Hosting Paul in Jerusalem in AD 57-58 was an act of theological courage. Paul was arriving with a Gentile delegation and a financial gift, a mission he described as the enacted fulfillment of Isaiah's Gentile-inclusion prophecies (Romans 15:16: "a minister of Christ Jesus to the Gentiles in the priestly service of the gospel of God, so that the offering of the Gentiles may be acceptable"). James and the Jerusalem elders knew the city was full of Jews who believed but were "all zealous for the law" and had heard rumors that Paul was teaching Jews among the Gentiles to abandon Moses (Acts 21:20-21).
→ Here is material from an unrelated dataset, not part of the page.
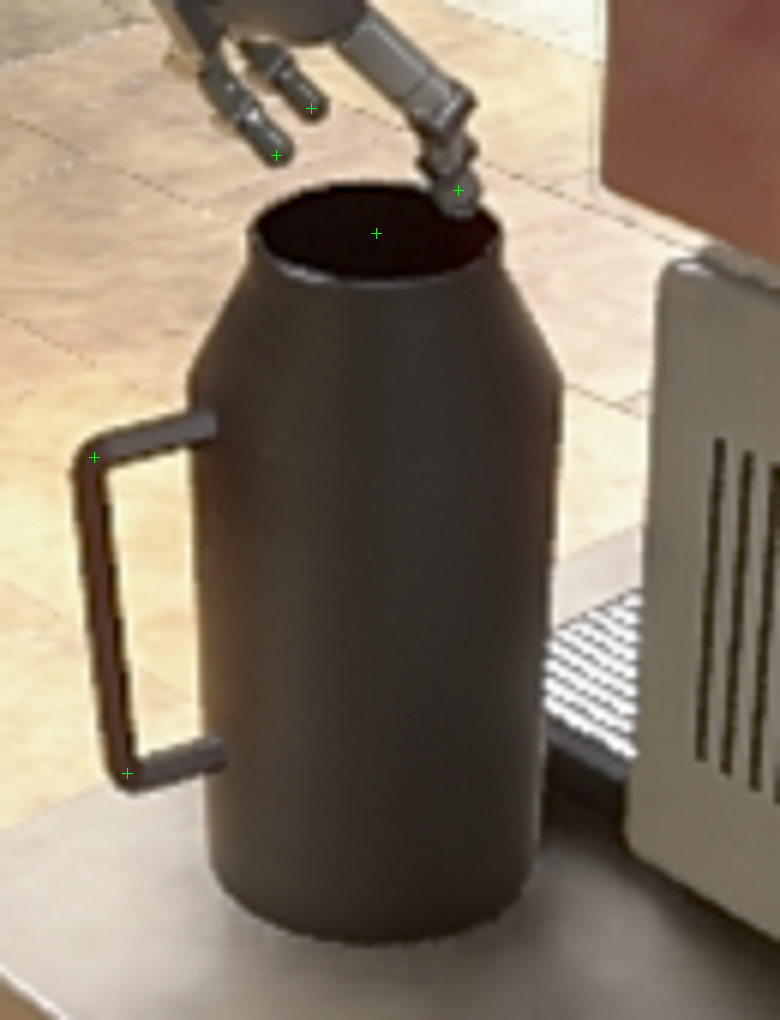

The visit would end in riot and arrest (21:27-36). Mnason opened his home to this mission knowing the political climate.

Mnason of Cyprus in the Sanctum

Mnason is the Sanctum's figure of quiet, costly hospitality, the one who opens the door when the mission is unwelcome and the crowd is hostile. His single verse carries one of the most resonant phrases in Acts: archaios mathētēs, the early disciple. He honors YHWH not through recorded proclamation or miracle, but through the opened house at the exact moment it was needed most.